La ampliación del subsidio a la tasa hipotecaria aprobada por el Senado es una señal clara para las miles de familias que llevan años intentando dar el salto desde el arriendo a la vivienda propia. Pero, ¿cuánto de este beneficio terminará efectivamente en el bolsillo del comprador?
Para una vivienda nueva de 5.000 UF y un crédito a 30 años, el esquema tradicional supone un pie de 20%, es decir, 1.000 UF. El comprador financia las restantes 4.000 UF a una tasa de 4%, con un dividendo cercano a las 19 UF. Con el nuevo esquema, la garantía estatal permite reducir el pie a 10%, es decir, 500 UF. El crédito aumenta a 4.500 UF, pero con una tasa de 3%. El resultado, de acuerdo con este ejercicio, es un dividendo prácticamente similar: en torno a las 19 UF.
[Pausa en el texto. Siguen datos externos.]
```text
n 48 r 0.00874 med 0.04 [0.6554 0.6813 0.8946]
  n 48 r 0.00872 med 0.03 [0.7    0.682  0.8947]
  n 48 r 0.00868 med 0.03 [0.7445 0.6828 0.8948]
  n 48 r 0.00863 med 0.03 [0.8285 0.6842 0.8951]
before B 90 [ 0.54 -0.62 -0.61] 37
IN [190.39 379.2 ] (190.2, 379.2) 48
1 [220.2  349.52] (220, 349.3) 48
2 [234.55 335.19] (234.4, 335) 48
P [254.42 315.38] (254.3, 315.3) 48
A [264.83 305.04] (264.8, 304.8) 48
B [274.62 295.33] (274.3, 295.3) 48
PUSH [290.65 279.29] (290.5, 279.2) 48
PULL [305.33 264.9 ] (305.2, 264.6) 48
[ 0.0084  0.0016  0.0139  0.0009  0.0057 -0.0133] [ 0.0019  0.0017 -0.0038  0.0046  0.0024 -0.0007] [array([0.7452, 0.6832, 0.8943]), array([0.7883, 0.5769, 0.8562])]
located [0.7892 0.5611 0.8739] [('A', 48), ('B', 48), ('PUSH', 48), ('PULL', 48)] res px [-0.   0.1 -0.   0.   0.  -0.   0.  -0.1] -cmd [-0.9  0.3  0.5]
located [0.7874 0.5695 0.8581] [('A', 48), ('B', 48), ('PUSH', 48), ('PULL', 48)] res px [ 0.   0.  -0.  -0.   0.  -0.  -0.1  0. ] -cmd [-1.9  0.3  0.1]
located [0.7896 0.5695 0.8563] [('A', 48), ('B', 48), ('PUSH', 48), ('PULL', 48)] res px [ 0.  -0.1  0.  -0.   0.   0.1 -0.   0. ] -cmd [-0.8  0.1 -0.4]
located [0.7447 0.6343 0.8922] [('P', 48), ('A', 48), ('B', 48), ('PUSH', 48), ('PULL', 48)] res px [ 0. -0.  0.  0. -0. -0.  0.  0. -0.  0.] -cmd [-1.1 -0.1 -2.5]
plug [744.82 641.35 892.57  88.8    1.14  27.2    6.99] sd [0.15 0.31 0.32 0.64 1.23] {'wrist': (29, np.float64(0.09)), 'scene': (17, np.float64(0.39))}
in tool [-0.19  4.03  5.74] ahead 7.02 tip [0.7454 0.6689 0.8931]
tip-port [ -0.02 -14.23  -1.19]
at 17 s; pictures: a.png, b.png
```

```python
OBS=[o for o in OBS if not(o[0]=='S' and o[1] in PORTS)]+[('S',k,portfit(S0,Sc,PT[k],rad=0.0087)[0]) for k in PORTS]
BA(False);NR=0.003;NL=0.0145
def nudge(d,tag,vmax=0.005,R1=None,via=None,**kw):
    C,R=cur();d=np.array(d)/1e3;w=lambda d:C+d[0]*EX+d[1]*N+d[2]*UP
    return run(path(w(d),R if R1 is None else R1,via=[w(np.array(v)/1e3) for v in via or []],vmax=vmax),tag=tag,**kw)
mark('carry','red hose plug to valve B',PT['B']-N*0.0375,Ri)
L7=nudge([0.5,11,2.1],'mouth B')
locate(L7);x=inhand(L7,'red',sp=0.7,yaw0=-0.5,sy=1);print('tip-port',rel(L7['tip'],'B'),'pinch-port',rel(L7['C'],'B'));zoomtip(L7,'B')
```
Ahora, la familia necesita la mitad del ahorro inicial para comprar la vivienda. Para quienes llevan años juntando dinero para alcanzar las 1.000 UF del pie, no es un detalle menor, ya que puede significar adelantar la compra varios años. Sin embargo, si una política pública reduce la barrera de entrada y aumenta la capacidad de compra de las familias, ¿qué ocurre con los precios cuando existe un stock importante de viviendas nuevas sin vender?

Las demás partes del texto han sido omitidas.